Together with the pattern part a small forth like program is defined. This program will need to do the necessary work for the pattern part. It is executed when the pattern part is triggered by a match in the input.

All the available instructions for the programs can be found in Programs for patterns and macros.

4.4 Pattern parts working together

The pattern parts together form a pattern that can do something useful. The selection of the parts is therefore an important aspect of having a proper working pattern. To illustrate this a similar pattern to the default 0 pattern for argument collection is used as an example.

4.4.1 Example

The following example is a pattern for collecting arguments with a similar syntax as the argument collection of m4. It is however more simple, in that leading spaces in arguments are not excluded and that the argument characters "(" and ")" can not be nested.

The example uses a 0_pattern macro linked to the pattern function to define a pattern that is similar to the default pattern 0, but uses the:

• "(" instead of ":" as the start character of argument collection.
• "," instead of ";" as the separator character of the arguments.
• ")" instead of the newline as the stop character of argument collection.

This example is using the pattern 0 for argument collection. The new pattern will be named 1.

The complete pattern is defined by:

0_pattern:1;[@00-@27@29-@ff]~;argpos =0 ifthen abort
0_pattern:1;[,)];end
0_pattern:1;[(,];begin
0_pattern:1;);stop

The first line:

0_pattern:1;[@00-@27@29-@ff]~;argpos =0 ifthen abort

defines a pattern part consisting of a single character, whereby every character except the "(" (@28) will match. It will test if a macro has arguments by checking if the first character is a "(" or not. It is triggered only once (the "~" is used). Thus if the character in the input is not "(" the pattern part matches and the program is executed.

The program checks if it is executed at the first position: argpos =0 ifthen. If it is executed at the first position, then the first character in the input is not "(", no arguments follow and the collection of arguments is aborted by: abort.

If the first character is "(", then the program will be executed later than the first position and the abort will not be executed.

The second line:

0_pattern:1;[,)];end

defines a pattern part consisting of a single character, whereby this character is either a "," or a ")". If the input matches, then this is the end of an argument. The argument is then put on the stack by: end.

The third line:

0_pattern:1;[(,];begin

defines a pattern part consisting of a single character, whereby this character is either a "(" or a ",". If the input matches, then this is the begin of an argument. The argument start position is stored by: begin.

The last line:

0_pattern:1;);stop

defines a pattern part consisting of a single character, whereby this character a ")". If the input matches, then this is means the end the argument collection. The argument collection is stopped by: stop. After this the macro has collected all arguments and continues.

It can be seen that different pattern parts are triggered at the same time by the same input. The order of the definition of the pattern parts therefore plays an important role.

4.4.2 Priorities

Every pattern part that matches will trigger the related program. Thus multiple pattern parts can trigger their programs at the same position. The order in which these programs execute can have a big influence on the result, therefore the order of execution is:

Pattern parts are triggered in order of definition.

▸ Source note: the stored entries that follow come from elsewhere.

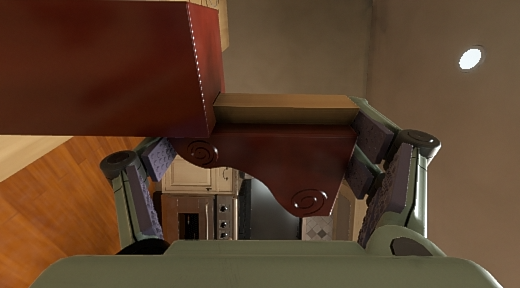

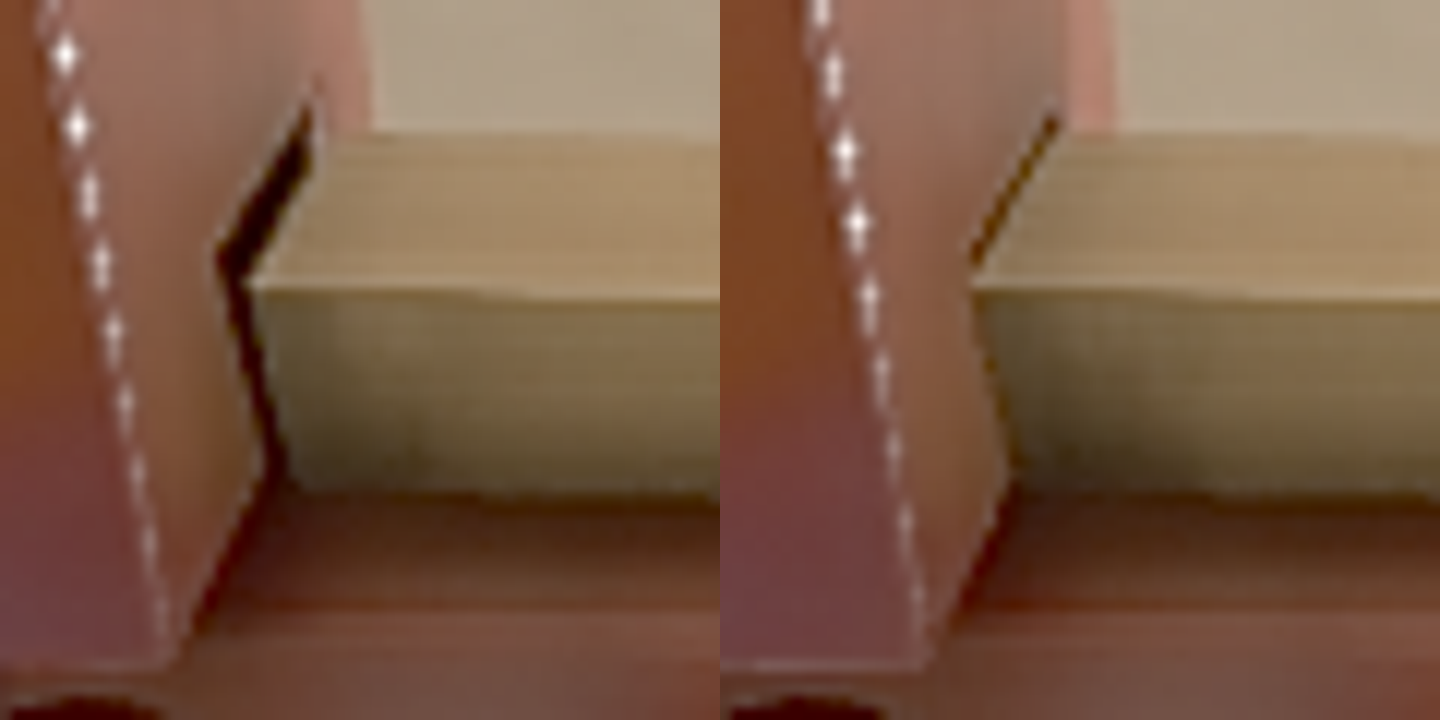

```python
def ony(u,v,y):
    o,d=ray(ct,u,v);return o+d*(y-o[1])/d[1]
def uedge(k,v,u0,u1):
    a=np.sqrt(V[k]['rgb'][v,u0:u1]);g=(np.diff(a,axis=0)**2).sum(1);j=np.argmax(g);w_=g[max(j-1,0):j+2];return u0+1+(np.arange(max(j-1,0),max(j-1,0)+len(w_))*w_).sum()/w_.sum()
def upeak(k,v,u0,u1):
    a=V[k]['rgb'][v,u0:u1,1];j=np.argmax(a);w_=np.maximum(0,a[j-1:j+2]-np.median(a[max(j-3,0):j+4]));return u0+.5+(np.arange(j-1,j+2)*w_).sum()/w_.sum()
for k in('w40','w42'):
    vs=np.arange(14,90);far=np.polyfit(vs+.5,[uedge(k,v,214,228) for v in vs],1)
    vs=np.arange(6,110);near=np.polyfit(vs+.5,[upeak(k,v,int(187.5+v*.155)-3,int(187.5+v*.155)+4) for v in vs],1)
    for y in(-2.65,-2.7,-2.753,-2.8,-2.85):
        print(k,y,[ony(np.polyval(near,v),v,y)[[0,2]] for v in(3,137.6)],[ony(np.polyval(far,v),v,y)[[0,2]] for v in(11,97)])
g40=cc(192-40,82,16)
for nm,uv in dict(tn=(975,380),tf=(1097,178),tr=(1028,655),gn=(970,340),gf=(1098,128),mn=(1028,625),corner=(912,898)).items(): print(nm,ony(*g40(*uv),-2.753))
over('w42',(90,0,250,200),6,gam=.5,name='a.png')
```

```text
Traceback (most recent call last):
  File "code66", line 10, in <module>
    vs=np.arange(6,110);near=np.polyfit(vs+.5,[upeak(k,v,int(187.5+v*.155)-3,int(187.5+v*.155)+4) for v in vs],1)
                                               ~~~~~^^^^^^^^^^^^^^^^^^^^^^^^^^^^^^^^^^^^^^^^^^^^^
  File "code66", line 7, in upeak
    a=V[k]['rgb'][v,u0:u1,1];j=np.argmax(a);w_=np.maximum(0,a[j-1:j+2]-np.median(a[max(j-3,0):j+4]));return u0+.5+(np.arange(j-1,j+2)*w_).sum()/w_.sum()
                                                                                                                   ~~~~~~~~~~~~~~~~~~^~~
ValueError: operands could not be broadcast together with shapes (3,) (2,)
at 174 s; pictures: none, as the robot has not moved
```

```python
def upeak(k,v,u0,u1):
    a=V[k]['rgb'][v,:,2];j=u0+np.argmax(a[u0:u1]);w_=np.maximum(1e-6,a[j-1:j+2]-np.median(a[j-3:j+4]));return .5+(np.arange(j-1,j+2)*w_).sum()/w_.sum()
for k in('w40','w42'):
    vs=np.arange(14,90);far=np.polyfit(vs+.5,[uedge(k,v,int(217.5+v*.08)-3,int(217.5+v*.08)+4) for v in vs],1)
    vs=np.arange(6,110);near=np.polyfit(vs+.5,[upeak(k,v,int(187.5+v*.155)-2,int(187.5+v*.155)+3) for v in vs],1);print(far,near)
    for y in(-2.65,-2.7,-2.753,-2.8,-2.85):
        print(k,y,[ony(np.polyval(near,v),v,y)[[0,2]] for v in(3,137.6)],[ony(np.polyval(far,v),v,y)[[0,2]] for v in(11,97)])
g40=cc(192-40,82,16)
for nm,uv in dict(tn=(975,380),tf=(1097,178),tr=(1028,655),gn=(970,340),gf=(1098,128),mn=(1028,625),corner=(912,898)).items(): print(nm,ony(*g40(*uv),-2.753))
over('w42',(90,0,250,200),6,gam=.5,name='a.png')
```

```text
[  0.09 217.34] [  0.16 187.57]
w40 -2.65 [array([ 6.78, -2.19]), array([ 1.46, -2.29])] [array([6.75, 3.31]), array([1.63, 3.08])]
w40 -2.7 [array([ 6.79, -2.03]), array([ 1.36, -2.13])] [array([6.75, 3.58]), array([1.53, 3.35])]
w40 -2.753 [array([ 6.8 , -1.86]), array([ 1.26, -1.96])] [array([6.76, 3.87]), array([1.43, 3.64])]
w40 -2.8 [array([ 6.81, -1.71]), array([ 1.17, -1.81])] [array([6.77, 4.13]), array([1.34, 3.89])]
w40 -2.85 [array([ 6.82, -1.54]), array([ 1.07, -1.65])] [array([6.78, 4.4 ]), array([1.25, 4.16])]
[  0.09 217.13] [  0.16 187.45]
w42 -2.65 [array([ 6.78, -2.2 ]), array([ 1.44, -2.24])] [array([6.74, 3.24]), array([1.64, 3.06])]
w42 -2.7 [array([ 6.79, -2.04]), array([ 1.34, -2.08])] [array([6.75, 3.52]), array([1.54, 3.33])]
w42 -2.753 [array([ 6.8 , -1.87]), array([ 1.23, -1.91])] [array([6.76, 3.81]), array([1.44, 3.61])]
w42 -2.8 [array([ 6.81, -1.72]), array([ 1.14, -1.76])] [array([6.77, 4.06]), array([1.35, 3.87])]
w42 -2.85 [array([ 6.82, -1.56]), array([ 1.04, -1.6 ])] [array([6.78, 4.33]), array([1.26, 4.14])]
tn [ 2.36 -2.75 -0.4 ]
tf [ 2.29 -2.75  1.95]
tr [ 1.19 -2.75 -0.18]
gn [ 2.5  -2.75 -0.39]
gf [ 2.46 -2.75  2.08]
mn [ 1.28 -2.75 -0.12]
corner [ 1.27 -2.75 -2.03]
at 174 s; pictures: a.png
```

In the example above the "," executes both the end and begin. This character is the separator between arguments. The previous argument should first be put on the stack by the end and the next argument can then be started by the begin.Thus the pattern part with the end is defined before the pattern part with begin. In a similar way the argument collection should put the last argument on the stack before it stops.

The issue of priority can also be overcome by a different pattern definition:

0_pattern:1;[@00-@27@29-@ff]~;argpos =0 ifthen abort
0_pattern:1;,;end begin
0_pattern:1;(;begin
0_pattern:1;);end stop

However for more complex patterns the priority still plays a role.